И в тот же миг что—то изменилось. Пространство сжалось, как в вакууме. Павел дёрнулся, но не смог пошевелиться. Руки оказались прижаты к матрасу. Что—то холодное, влажное и плотное обвилось вокруг запястий, обхватило лодыжки. Он повернул голову – ремни. Не кожаные и не тканевые, а будто живые. Широкие, чёрные, плотные, они пульсировали – сжимались, как мышцы, и натягивались, словно слышали биение его сердца.

Он попытался крикнуть, но в горле не было голоса. Воздух уходил медленно, будто сквозь щели. Ремни не просто удерживали – они дышали. Каждое движение вызывало их ответ: сдавливание, дрожь, напряжение.

Софья остановилась у самого края кровати. Теперь она смотрела сверху вниз, и в её взгляде не было ни упрёка, ни злобы. Только тишина. Только свет, исходящий из глаз, разливавшийся по его лицу, как слабое свечение лампы в тумане.

Он не понимал, что не спит. Но знал точно: то, что происходило, невозможно остановить.

Он лежал, всё ещё сдавленный ремнями, как будто не человек, а мешок с чем—то забытым, ненужным, оставленным на хранение в чьей—то болезненной фантазии. Глаза не могли оторваться от фигуры у изножья кровати. Свет продолжал стекать с её лица, как жидкий янтарь, заливая черты, которые только что были знакомыми, почти живыми.

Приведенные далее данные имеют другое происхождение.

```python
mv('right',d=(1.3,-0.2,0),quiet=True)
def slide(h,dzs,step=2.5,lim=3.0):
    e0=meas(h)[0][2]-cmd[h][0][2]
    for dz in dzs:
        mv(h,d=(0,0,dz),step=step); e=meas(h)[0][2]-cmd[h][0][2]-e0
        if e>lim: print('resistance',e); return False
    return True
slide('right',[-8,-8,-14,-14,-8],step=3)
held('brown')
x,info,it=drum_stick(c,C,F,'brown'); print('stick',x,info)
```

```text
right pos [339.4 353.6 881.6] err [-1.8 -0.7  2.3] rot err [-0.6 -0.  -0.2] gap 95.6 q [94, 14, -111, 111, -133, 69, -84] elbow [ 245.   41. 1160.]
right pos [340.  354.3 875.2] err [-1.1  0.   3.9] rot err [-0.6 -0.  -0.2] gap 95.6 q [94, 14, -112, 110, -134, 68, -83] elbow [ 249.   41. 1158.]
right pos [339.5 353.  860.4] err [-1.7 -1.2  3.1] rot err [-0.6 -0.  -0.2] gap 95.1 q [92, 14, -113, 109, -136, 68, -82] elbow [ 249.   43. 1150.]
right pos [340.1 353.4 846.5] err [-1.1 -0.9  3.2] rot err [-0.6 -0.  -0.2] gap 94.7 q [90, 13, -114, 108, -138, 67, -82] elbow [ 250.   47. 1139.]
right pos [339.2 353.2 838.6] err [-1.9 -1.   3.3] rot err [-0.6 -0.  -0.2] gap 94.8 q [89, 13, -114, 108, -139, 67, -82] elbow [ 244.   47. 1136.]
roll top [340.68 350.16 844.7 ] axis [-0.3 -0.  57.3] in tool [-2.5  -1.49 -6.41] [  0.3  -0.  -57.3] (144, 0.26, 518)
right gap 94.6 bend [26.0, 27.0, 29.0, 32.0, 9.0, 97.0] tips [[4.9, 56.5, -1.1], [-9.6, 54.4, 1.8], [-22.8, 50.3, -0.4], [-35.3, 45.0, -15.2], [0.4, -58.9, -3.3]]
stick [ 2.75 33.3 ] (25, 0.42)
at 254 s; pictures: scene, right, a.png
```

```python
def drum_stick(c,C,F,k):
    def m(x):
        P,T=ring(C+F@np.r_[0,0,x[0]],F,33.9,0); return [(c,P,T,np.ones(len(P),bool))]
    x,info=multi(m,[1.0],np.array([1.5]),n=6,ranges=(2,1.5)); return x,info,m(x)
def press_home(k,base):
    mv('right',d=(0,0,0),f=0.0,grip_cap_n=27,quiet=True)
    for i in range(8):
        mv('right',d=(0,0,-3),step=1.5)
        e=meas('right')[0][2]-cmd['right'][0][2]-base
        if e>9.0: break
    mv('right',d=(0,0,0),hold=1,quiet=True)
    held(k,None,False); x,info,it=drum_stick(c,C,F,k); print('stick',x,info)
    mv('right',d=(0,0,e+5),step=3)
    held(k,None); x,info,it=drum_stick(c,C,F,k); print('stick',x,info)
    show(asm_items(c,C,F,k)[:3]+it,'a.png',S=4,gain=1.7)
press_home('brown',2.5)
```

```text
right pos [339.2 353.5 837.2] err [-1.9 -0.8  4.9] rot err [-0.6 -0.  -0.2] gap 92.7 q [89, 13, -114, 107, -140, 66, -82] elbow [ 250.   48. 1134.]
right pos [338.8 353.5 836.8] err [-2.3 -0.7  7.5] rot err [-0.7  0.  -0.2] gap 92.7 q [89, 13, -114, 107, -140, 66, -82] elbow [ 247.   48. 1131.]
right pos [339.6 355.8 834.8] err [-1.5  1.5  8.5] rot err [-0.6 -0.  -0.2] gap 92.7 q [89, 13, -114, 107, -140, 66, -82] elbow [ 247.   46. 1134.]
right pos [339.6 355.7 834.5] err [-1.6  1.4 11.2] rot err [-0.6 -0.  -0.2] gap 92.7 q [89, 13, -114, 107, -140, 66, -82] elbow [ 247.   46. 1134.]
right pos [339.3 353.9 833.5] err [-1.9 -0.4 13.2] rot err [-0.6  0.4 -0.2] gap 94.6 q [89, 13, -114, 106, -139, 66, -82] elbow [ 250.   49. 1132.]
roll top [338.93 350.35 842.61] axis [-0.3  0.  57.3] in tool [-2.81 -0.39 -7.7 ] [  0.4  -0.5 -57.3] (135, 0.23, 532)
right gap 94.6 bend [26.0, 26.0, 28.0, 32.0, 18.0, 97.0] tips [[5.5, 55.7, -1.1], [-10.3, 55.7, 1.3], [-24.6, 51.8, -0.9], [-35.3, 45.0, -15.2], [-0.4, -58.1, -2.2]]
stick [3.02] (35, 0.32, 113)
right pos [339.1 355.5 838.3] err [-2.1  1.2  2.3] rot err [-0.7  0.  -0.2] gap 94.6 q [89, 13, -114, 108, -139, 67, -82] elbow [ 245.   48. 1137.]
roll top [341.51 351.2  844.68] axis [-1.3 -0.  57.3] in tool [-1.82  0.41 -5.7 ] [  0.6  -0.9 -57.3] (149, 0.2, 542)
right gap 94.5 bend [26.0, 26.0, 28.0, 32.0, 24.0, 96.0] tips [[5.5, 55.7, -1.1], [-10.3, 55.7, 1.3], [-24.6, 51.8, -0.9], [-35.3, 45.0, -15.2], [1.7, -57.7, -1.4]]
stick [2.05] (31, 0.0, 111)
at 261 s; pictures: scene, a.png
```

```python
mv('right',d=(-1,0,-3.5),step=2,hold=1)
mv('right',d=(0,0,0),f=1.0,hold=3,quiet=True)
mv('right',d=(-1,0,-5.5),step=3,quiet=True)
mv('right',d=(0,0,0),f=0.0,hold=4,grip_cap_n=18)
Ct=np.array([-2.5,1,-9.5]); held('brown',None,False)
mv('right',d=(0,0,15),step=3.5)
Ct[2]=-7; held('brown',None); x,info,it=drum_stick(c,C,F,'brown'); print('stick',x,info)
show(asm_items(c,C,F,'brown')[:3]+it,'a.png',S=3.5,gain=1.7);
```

Софья не шевельнулась, но что—то в ней начало меняться. Медленно. Словно время, заснувшее в этой комнате, вдруг проснулось и решило наверстать упущенное. Плечи опустились, как будто кости внутри них осыпались. Шея вытянулась, приобретая сухую хрупкость, которую не спутаешь ни с чем. Скулы, прежде ровные и ясные, начали дрожать, покрываясь сеткой морщин, как старый пергамент под дождём. Лицо скукоживалось, впадало внутрь, щеки вваливались, а подбородок вытягивался, приобретая острое, болезненное очертание.

Волосы, густые, тёмные, рассыпавшиеся по плечам ещё минуту назад, вдруг посерели. Не постепенно, не от корней, как в жизни, а сразу – всё. Как если бы кто—то провёл по ним кистью, смоченной в извести. Они стали тонкими, как нити, и редкими, как сорвавшиеся мысли. Липли к лбу, к вискам, оседали на плечах дохлой паутиной.

Когда она заговорила снова, голос был другим – вязким, как кисель, сваренный из чужих воспоминаний. Хриплый, вкрадчивый, с тем скрежещущим подтекстом, от которого внутри что—то дрожит само по себе.

– Ну что, Паша… – прошептала старуха, усмехаясь, – теперь всё по—честному.